Sunday, April 25, 2010

Latino Writers Collective Brings Noted Writer and Activist to Kansas City

An Evening with Luis J. Rodriguez

Thursday, April 29, 2010
6:30pm @ Plaza Branch
RSVP now!

The Cuarta Página (Fourth Page) Reading Series will feature renowned writer and activist, Luis J. Rodriguez. Designed to showcase the work of Latino writers and provide role models for local youth, Cuarta Página is coordinated by the Latino Writers Collective.

The series will bring in nationally known poet, memoirist, and fiction writer, Luis J. Rodriguez, at 6:30 p.m., Thursday, April 29, to the Kansas City Library’s Plaza Branch, 4801 Main., for a reception (before the reading at 6:00 p.m.), reading, and book signing. Luis J. Rodriguez is convinced that a writer can change the world. It was through education and the power of words that Rodriguez made his own way out of poverty and despair in the barrio of East LA, breaking free from years of violence as an active gang member. Achieving success as an award-winning Chicano poet, he was sure the streets would haunt him no more — until his young son joined a gang himself. Rodriguez fought for his child by telling his own story in the bestseller Always Running: La Vida Loca, Gang Days in L.A., a vivid memoir that explores the motivation of gang life and cautions against the death and destruction that inevitably claim its participants. Always Running earned a Carl Sandburg Literary Award and was designated a New York Times Notable Book; it has also been named by the American Library Association as one of the nation’s 100 most censored books. The Los Angeles Times Book Review says, Rodriguez is a relentless truth-teller, an authentic visionary, a man of profound compassion… he never allows us to forget that the rescue of young people is also ‘a spiritual quest.’” He was recently featured on NBC Nightly News as a newsmaker making a difference. (Links to videos below.)

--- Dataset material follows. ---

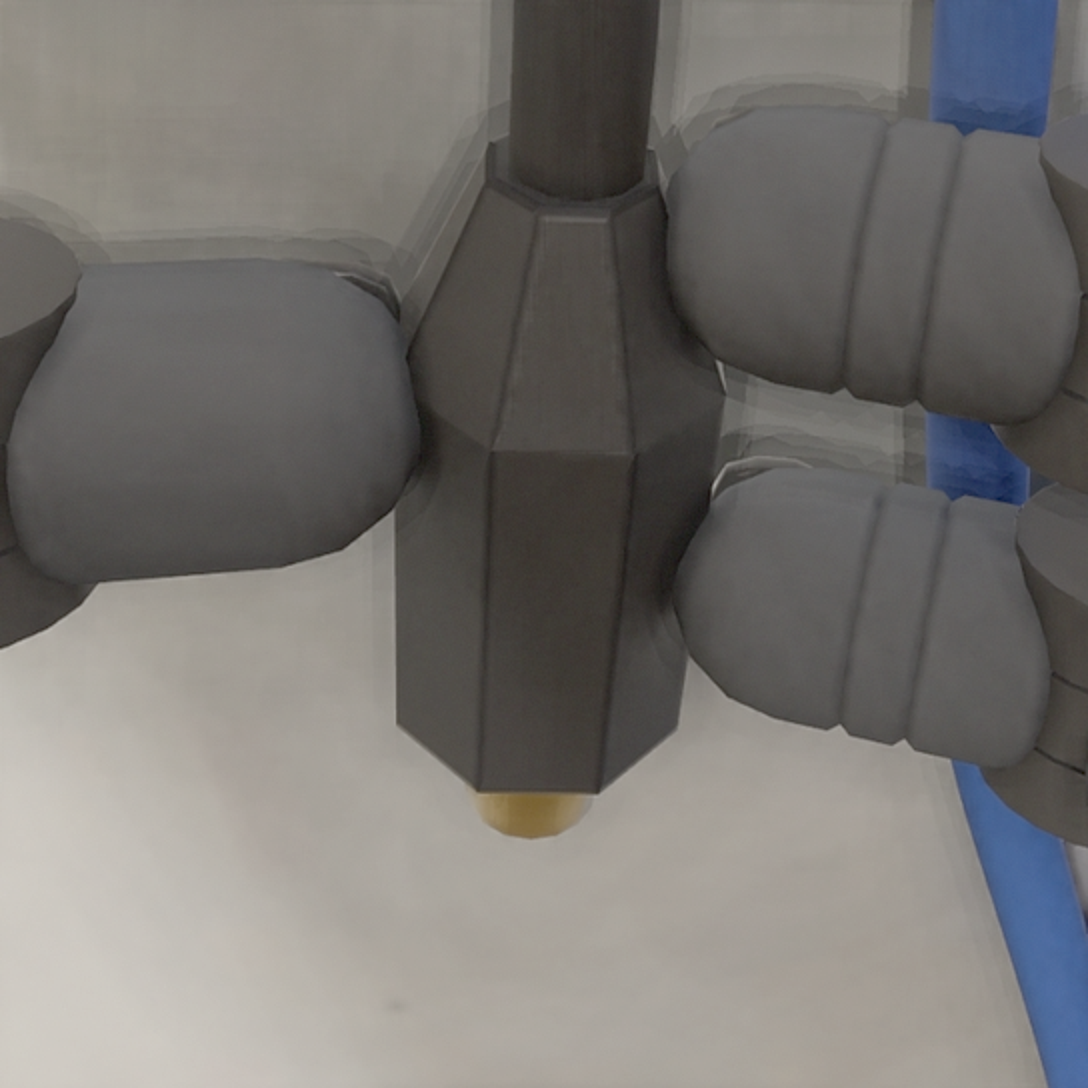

http://www.msnbc.msn.com/id/3032619/ns/nightly_news-latest/#34661781

http://www.msnbc.msn.com/id/3032619/ns/nightly_news-latest/#34661936

http://www.msnbc.msn.com/id/3032619/ns/nightly_news-latest/#34661970

Rodriguez is the author of several collections of poetry, most recently My Nature is Hunger: New and Selected Poems 1989-2004 (Curbstone Press). His poetry has won a Poetry Center Book Award and a PEN/Josephine Miles Literary Award, among others. His bilingual books for children, America Is Her Name and It Doesn't Have To Be This Way: A Barrio Story, have won several awards including a Patterson Young Adult Book Award and a Parent’s Choice Book Award. He is also the author of Hearts and Hands: Creating Community in Violent Times and a novel, Music of the Mill. He has also received a Lila Wallace-Reader’s Digest Writers’ Award, a Lannan Fellowship for Poetry, a Hispanic Heritage Award for Literature, a California Arts Council fellowship and several Illinois Arts Council fellowships. He was one of 50 leaders worldwide selected as “Unsung Heroes of Compassion,” presented by the Dalai Lama. Co-founder of Chicago’s Guild Complex, one of the largest literary arts organizations in the Midwest; Rock a Mole (rhymes with guacamole) Productions which produces music and art festivals, CDs and film; Youth Struggling for Survival, a Chicago-based non-profit community group working with gang and non-gang youth, and the small poetry publishing house Tia Chucha Press, part of Tia Chucha's Café & Centro Cultural—a bookstore, coffee shop, art gallery, performance space, and workshop center in Los Angeles, Rodriguez is currently working on a new memoir, titled, A Borrowing of Bones: A Writer's Odyssey through Love, Addictions, Revolution, and Healing due in late 2010/early 2011.

Seating for this event is limited and reservations are required. RSVP now!

The series is co-sponsored by BkMk Press, Guadalupe Centers, Inc., Kansas City Public Library, Kansas City Hispanic News, Kansas Hispanic & Latino American Affairs Commission, Letras Latinas, Mattie Rhodes Latino Cultural Arts Division, Park University, Rockhurst University, and The Writers Place. The series is made possible in part by funding from the Missouri Arts Council, a state agency.